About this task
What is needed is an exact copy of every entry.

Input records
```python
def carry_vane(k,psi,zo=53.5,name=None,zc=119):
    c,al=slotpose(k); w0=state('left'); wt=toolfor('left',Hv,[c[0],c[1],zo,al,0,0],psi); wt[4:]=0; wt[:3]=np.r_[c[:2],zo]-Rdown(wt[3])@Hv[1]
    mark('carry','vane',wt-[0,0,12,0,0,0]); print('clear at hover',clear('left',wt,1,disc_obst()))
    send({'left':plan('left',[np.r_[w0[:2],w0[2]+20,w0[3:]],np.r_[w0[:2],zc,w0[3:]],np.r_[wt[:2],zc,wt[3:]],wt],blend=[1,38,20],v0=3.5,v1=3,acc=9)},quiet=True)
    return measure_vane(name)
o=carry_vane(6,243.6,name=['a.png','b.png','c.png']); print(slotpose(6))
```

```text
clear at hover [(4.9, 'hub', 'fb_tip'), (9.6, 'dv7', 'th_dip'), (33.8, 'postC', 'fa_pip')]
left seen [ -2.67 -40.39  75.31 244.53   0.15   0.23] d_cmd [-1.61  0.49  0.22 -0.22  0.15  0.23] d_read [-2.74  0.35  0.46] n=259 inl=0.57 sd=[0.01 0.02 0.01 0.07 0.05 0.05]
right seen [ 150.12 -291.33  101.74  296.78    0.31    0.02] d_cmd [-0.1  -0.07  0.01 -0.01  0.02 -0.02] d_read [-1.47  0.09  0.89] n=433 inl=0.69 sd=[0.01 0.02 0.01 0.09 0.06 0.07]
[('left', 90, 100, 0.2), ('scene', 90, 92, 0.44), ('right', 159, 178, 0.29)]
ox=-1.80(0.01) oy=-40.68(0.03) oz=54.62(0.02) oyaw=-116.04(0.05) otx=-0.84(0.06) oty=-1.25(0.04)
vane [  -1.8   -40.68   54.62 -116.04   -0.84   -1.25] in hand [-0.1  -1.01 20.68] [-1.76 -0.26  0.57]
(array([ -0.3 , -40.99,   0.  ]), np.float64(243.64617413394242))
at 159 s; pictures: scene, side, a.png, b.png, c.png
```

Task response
```python
def carry_vane(k,psi,zo=53.5,name=None,zc=119):
    c,al=slotpose(k); w0=state('left'); wt=toolfor('left',Hv,[c[0],c[1],zo,al,0,0],psi); wt[4:]=0; wt[:3]=np.r_[c[:2],zo]-Rdown(wt[3])@Hv[1]
    mark('carry','vane',wt-[0,0,12,0,0,0]); print('clear at hover',clear('left',wt,1,disc_obst()))
    send({'left':plan('left',[np.r_[w0[:2],w0[2]+20,w0[3:]],np.r_[w0[:2],zc,w0[3:]],np.r_[wt[:2],zc,wt[3:]],wt],blend=[1,38,20],v0=3.5,v1=3,acc=9)},quiet=True)
    return measure_vane(name)
o=carry_vane(6,243.6,name=['a.png','b.png','c.png']); print(slotpose(6))
```

```text
clear at hover [(4.9, 'hub', 'fb_tip'), (9.6, 'dv7', 'th_dip'), (33.8, 'postC', 'fa_pip')]
left seen [ -2.67 -40.39  75.31 244.53   0.15   0.23] d_cmd [-1.61  0.49  0.22 -0.22  0.15  0.23] d_read [-2.74  0.35  0.46] n=259 inl=0.57 sd=[0.01 0.02 0.01 0.07 0.05 0.05]
right seen [ 150.12 -291.33  101.74  296.78    0.31    0.02] d_cmd [-0.1  -0.07  0.01 -0.01  0.02 -0.02] d_read [-1.47  0.09  0.89] n=433 inl=0.69 sd=[0.01 0.02 0.01 0.09 0.06 0.07]
[('left', 90, 100, 0.2), ('scene', 90, 92, 0.44), ('right', 159, 178, 0.29)]
ox=-1.80(0.01) oy=-40.68(0.03) oz=54.62(0.02) oyaw=-116.04(0.05) otx=-0.84(0.06) oty=-1.25(0.04)
vane [  -1.8   -40.68   54.62 -116.04   -0.84   -1.25] in hand [-0.1  -1.01 20.68] [-1.76 -0.26  0.57]
(array([ -0.3 , -40.99,   0.  ]), np.float64(243.64617413394242))
at 159 s; pictures: scene, side, a.png, b.png, c.png
```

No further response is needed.